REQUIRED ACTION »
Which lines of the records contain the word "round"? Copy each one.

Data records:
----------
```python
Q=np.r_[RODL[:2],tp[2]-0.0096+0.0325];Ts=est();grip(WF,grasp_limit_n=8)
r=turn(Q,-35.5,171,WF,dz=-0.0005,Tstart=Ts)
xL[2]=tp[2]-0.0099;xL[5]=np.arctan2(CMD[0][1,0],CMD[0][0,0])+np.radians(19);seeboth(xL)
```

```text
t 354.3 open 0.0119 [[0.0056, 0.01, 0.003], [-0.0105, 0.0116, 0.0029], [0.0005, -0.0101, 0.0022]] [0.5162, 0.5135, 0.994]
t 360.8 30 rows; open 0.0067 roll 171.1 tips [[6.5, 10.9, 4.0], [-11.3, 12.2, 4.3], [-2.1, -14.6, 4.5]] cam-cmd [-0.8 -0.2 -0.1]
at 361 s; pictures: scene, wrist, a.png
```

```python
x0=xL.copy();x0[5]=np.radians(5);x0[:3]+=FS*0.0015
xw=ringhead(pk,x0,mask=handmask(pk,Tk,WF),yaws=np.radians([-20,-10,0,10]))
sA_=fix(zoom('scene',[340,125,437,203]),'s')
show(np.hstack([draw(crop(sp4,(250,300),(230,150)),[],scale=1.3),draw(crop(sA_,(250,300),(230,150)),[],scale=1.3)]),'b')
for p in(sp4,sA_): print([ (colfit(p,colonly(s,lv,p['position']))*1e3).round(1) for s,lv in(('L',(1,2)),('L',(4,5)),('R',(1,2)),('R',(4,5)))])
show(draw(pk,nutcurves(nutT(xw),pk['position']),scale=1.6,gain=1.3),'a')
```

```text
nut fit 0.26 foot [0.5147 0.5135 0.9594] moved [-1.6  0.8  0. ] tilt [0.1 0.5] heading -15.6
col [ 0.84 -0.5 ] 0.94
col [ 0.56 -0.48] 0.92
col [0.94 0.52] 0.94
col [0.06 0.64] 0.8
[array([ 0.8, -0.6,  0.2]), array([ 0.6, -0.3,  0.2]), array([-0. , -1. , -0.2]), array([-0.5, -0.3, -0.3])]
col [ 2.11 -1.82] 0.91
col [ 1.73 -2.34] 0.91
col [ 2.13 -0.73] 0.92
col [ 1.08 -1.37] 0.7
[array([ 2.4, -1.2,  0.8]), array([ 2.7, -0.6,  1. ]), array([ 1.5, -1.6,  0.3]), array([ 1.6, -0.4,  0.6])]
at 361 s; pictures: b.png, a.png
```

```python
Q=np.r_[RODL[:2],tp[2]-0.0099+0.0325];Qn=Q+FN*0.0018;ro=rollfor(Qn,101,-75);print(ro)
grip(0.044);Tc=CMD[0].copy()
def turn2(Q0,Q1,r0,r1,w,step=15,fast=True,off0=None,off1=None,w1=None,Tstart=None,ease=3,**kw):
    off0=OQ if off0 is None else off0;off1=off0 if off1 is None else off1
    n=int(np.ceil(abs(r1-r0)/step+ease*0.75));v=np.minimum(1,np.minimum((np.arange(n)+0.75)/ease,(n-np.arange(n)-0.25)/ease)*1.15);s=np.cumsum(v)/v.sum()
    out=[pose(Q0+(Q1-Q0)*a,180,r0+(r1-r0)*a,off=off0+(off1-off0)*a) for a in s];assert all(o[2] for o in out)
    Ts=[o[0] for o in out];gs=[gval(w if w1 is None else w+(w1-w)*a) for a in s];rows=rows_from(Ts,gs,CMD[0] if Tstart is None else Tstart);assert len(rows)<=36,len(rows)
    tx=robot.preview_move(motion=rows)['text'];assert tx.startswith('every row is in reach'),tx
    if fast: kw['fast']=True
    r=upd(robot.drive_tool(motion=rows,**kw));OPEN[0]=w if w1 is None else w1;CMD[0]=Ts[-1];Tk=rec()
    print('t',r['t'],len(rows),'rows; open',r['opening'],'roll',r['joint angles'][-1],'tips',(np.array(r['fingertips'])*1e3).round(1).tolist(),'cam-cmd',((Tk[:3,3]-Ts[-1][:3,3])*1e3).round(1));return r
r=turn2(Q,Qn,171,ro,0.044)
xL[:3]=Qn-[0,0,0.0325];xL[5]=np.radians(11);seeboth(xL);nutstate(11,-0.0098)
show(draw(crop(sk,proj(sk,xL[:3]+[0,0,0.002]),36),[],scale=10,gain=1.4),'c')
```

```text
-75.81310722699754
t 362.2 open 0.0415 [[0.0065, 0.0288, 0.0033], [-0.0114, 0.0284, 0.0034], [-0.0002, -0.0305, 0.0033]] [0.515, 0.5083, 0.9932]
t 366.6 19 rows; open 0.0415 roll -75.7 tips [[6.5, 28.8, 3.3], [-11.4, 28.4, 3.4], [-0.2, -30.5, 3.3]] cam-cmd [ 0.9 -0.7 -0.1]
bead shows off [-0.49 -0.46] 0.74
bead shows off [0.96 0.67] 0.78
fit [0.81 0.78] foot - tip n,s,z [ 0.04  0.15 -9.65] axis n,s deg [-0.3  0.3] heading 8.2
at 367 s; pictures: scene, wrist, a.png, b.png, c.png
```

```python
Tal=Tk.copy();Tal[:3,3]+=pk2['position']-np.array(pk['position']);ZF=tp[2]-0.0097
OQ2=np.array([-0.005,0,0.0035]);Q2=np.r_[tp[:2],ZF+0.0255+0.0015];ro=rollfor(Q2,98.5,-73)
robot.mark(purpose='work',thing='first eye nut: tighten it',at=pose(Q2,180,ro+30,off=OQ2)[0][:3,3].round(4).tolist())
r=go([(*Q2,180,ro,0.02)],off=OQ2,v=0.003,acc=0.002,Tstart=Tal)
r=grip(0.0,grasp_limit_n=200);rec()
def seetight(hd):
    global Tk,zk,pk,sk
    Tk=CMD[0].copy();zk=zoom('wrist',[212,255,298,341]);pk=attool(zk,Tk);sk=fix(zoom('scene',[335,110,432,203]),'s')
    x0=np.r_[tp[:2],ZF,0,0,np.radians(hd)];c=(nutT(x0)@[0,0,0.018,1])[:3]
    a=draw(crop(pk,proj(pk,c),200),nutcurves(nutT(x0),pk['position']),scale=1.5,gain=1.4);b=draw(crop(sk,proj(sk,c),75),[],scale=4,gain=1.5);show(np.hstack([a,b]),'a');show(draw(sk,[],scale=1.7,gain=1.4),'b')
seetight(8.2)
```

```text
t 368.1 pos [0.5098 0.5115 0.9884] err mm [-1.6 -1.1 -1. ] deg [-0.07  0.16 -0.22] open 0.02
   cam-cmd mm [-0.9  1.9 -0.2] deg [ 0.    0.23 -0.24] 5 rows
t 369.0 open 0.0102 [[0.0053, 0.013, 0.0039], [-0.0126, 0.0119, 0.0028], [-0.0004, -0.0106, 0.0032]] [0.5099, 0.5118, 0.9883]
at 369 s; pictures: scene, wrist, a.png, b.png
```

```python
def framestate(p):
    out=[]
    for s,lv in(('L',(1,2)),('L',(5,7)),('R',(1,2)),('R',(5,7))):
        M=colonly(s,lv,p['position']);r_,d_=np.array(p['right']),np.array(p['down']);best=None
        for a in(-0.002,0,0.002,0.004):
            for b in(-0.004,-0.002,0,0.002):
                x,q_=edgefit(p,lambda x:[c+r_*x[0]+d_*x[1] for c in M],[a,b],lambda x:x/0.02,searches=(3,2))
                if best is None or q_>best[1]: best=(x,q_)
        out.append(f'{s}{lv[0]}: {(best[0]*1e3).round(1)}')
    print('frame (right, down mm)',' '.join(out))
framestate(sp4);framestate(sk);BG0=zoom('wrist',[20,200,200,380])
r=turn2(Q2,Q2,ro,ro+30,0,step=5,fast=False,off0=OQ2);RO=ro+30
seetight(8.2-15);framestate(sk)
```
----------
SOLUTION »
for p in(sp4,sA_): print([ (colfit(p,colonly(s,lv,p['position']))*1e3).round(1) for s,lv in(('L',(1,2)),('L',(4,5)),('R',(1,2)),('R',(4,5)))])
    print('t',r['t'],len(rows),'rows; open',r['opening'],'roll',r['joint angles'][-1],'tips',(np.array(r['fingertips'])*1e3).round(1).tolist(),'cam-cmd',((Tk[:3,3]-Ts[-1][:3,3])*1e3).round(1));return r
robot.mark(purpose='work',thing='first eye nut: tighten it',at=pose(Q2,180,ro+30,off=OQ2)[0][:3,3].round(4).tolist())
        out.append(f'{s}{lv[0]}: {(best[0]*1e3).round(1)}')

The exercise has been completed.